Первый курс стал для меня самым упоительным и вместе с тем самым чудовищным временем жизни, поэтому я и решил перебраться на следующий год в Уайнсбург, маленький колледж изящных искусств с инженерно-техническим отделением, находящийся в сельском округе в северной части центрального Огайо — в восемнадцати милях от озера Эри и в пятистах милях от запертой изнутри на два замка двери черного хода в Ньюарке. Живописный кампус Уайнсбурга, с высокими раскидистыми деревьями (позднее подруга сказала мне, что это вязы) и четырехугольными двориками меж стен, увитых плющом, красиво расположенный на вершине холма, вполне мог бы послужить естественной декорацией (или, как говорят в кино, натурой) для какого-нибудь мюзикла про студентов, в котором герои, вместо того чтобы учиться, круглыми сутками поют и пляшут. Дабы заплатить за мое обучение в иногороднем колледже, отцу пришлось избавиться от Айзека, вежливого и тихого ортодоксального иудея с непременной кипой на голове, который был нанят, когда я пошел учиться в колледж Трита, а моей маме (которой Айзек помогал в мясной и которую, как поначалу предполагалось, должен был впоследствии полностью освободить от работы в нашем магазинчике) — вновь начать работать на равных с отцом. Только так ему удалось бы свести концы с концами.
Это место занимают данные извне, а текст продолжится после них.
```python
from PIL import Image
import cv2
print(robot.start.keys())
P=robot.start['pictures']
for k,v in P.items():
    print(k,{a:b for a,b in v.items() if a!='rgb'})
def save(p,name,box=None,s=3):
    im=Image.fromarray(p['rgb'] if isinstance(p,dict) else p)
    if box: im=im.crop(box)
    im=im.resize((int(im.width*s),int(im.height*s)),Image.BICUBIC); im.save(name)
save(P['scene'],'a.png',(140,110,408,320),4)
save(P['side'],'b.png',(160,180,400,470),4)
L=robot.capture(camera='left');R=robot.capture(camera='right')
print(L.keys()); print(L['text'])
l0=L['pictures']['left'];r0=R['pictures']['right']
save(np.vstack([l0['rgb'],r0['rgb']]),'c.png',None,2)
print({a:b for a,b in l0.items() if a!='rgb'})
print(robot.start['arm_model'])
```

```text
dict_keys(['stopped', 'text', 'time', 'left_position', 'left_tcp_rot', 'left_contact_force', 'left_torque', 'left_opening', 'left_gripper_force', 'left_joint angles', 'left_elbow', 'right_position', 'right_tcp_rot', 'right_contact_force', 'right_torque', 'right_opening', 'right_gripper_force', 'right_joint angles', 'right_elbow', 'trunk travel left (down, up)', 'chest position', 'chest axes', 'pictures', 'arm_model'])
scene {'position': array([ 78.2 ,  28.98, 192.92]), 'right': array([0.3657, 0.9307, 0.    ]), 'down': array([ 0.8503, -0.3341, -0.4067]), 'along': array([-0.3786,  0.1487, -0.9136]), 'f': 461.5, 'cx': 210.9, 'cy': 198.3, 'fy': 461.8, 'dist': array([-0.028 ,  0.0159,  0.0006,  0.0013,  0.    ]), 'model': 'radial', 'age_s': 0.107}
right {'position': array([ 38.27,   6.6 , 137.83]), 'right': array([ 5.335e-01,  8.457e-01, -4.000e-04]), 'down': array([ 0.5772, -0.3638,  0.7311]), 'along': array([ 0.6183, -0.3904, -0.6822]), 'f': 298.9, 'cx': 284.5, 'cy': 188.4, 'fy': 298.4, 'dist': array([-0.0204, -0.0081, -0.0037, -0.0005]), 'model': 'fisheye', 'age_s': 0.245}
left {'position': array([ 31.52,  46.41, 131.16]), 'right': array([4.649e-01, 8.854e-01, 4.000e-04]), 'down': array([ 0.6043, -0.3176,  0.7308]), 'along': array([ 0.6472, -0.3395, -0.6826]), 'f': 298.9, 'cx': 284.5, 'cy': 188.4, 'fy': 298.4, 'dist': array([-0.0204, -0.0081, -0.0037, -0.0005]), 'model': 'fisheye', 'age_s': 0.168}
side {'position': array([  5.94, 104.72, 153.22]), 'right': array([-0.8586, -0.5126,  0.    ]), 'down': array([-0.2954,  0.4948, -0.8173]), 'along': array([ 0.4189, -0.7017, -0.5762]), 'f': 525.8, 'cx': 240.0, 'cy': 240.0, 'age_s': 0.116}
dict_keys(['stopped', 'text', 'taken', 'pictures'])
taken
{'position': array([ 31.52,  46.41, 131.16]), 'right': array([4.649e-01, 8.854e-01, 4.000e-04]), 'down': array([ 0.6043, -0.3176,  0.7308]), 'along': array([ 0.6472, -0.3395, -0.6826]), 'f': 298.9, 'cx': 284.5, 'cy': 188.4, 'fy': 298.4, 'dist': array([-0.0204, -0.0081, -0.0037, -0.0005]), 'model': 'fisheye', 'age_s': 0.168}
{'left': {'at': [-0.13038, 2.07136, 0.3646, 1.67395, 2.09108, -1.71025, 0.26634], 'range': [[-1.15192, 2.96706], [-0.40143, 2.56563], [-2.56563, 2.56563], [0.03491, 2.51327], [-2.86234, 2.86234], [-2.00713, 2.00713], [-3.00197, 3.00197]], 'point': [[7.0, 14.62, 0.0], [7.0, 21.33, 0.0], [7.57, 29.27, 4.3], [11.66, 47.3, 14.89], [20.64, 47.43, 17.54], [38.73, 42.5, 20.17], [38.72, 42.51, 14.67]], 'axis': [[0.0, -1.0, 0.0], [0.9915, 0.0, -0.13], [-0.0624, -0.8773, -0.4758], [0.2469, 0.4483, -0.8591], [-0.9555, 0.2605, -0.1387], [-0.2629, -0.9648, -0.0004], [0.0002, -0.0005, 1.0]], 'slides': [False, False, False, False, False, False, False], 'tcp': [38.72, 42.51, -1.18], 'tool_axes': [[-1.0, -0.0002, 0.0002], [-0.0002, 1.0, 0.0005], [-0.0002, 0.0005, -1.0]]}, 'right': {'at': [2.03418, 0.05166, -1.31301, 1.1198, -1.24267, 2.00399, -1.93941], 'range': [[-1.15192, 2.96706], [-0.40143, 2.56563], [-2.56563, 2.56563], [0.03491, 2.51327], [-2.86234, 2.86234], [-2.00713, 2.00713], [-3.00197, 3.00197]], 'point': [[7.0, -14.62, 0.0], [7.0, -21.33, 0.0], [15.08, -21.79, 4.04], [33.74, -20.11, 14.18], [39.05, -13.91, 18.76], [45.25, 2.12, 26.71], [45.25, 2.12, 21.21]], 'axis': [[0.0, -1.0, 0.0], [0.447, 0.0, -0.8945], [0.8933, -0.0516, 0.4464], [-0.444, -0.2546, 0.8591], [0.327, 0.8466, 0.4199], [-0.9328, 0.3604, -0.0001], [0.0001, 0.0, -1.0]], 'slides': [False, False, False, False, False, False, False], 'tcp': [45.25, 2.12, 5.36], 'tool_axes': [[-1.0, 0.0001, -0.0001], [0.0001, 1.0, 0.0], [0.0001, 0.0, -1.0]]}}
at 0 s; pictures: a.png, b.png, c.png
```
Меня определили в комнату в Дженкинс-холле, которую мне пришлось делить с тремя соучениками — и все они, как я обнаружил, были евреями. Подобный подход несколько удивил меня: во-первых, я ожидал, что меня поселят в комнату на двоих; а во-вторых, идея отправиться на учебу в далекий штат Огайо отчасти была подсказана желанием окунуться в совершенно нееврейскую среду и понять, что это такое. И отец, и мать сочли эту затею странной и даже опасной, но я в свои восемнадцать не сомневался в собственной правоте. Стоппер Спинелли (учившийся, как и я, на юриста) стал моим лучшим другом в колледже Трита, и когда он пригласил меня к себе домой, в итальянский квартал, познакомиться с семьей и с национальной кухней, посидеть и послушать, как они разговаривают с сильным акцентом и подшучивают друг над другом, то и дело срываясь на родной язык, это показалось мне ничуть не менее увлекательным, чем растянутый на два семестра курс истории западной цивилизации, каждая лекция которого буквально открывала мне глаза на то, каким был мир задолго до моего появления на свет.

Комната в общежитии была длинной, узкой, дурно пахнущей и слабо освещенной, с обшарпанным дощатым полом, двухъярусными кроватями и четырьмя старыми, неуклюжими и искорябанными деревянными столами, приткнутыми к коричневато-зеленым стенам. Я занял нижнюю койку, а у меня над головой уже расположился тощий и долговязый брюнет-очкарик по имени Бертрам Флассер. Когда я попытался познакомиться с ним, Флассер не удосужился протянуть мне руку и посмотрел на меня так, словно увидел перед собой насекомое неизвестной породы, от встреч с которым его до сих пор миловал бог. Двое других соседей тоже уставились на новичка разве что не с презрением, но я все же назвал им свое имя, и они ответили тем же, вследствие чего я с готовностью ухватился за мысль, будто единственный настоящий сумасшедший в этой комнате — Флассер. Все трое учились на отделении английского языка и литературы на младших курсах и состояли членами местного драмкружка. И никто из них не входил ни в одно из здешних братств.